Подсознательным чутьем, которое у ребенка временами бывает особенно обостренно и развито сильнее, чем у взрослых, девочка почувствовала, что отец сделал что-то дурное, чем-то обидел мать. Она переводила взгляд с одного на другого.
— Нет, я хорошо себя чувствую. Ты говоришь, ее зовут Лилей? Она интересная? И, наверное, молодая, здоровая, да?
— Лена, перестань.
— Дочка, расскажи мне, какая тетя Лиля? Очень красивая?
Таня оживилась.
— Очень
— Лена, зачем ты об этом говоришь с ребенком? Ты что, мне не веришь?
— Коля… — В грудном голосе жены звучали страдальческие нотки. — Сейчас ты мне сказал неправду. Ведь я тебя знаю, милый. Зачем ты от меня скрываешь то, что ты не умеешь скрыть? Ведь я и раньше догадывалась, что у тебя кто-то есть. Это я почувствовала, когда ты приехал с курорта. Ну скажи? Зачем ты говоришь неправду, ведь я тебя и так ни в чем не связываю. Разве не я тебя на курорт почти силой отправила? Не хмурься, дружок, долго я тебя связывать не буду. Ну, от силы год, два…
— Лена!
Губы Лены вздрагивали, по щекам текли слезы. Сквозь поднимающиеся рыдания она тихо, почти шепотом, произнесла:
— Я прошу тебя только об одном: не мучай меня сомнениями, не скрывай от меня эту женщину. Ведь я все знаю. Расскажи мне лучше о ней. Я ничего плохого тебе не сделаю. Ты же знаешь меня, милый. Может быть, мы с ней даже станем друзьями. Ну, не нужно быть таким сердитым. Посмотри на меня. Я знаю, что ты со мной измучился, но что я могу сделать? — Лена обняла Струмилина и поцеловала в небритую щеку.

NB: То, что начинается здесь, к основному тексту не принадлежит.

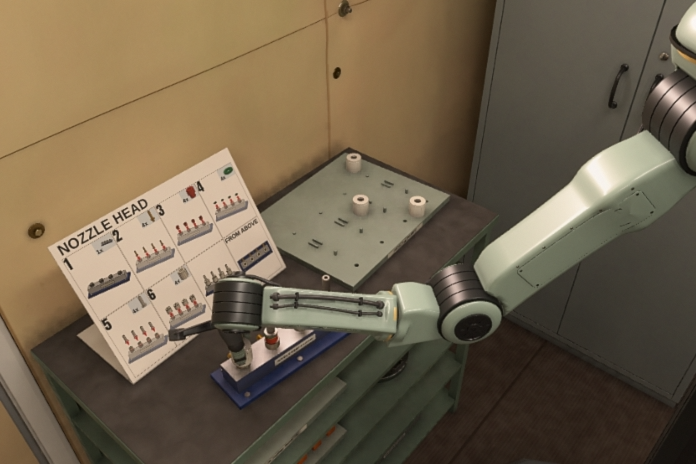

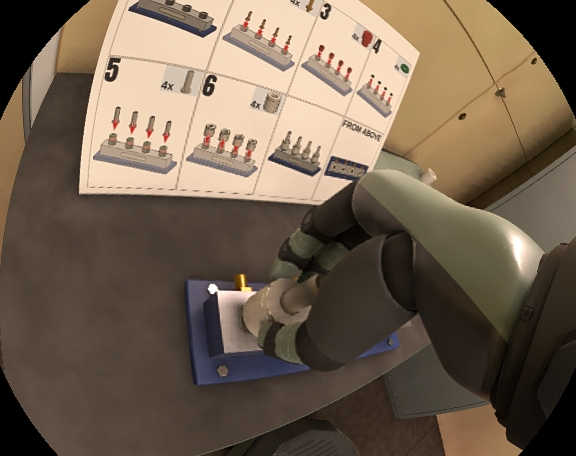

Таня, обрадованная тем, что намечающаяся размолвка между отцом и матерью постепенно гаснет, свела их руки и что-то начала запальчиво лепетать.
О Лиле в этот вечер больше не вспоминали. Лена делала вид, что забыла о ней совсем, и старалась казаться веселой. Однако веселье ее было тревожным. Прыгая на одной ноге по комнате, она принялась накрывать стол. В этот вечер ей все хотелось делать самой. Таня помогала матери и была безмерно счастлива, когда та подхваливала ее.
— Ну и хозяйка ты у меня растешь! Все-то ты у меня, дочурка, умеешь делать! Прямо совсем стала большая. Гляди, папа, как она хорошо моет стаканы, ну, что же ты не смотришь?
Струмилин поднял голову. И нужно же случиться беде: в тот самый момент, когда Таня почувствовала, что на нее восхищенно смотрит отец, она, перестаравшись, уронила стакан. Он упал на утюг, стоявший на полу, и разбился на мелкие части. Никогда еще не видели мать и отец таких горьких и обидных слез дочери. Долго уговаривали они ее, доказывая, что купят в магазине новый стакан, что тот стакан, который разбился, был плохой, что он очень скользкий, что хорошие стаканы совсем не скользкие и не вылетают сами из рук.
Когда сели за стол, Лена почувствовала себя совсем разбитой. Бодрящая нервозность, которая, словно стальная пружина, двигала ею весь вечер, теперь прошла, и она ела без всякого аппетита, через силу. Потом почувствовала себя совсем плохо. Уронив голову на руки, она слабо проговорила:
— Коля, помоги мне…
Струмилин на руках донес жену до кровати, помог ей удобнее лечь и настежь открыл окно. В комнату хлынула волна свежего сентябрьского холодка. Ознобно поеживаясь, Таня стояла у кровати матери, приложив свою крошечную ладонь к ее лбу.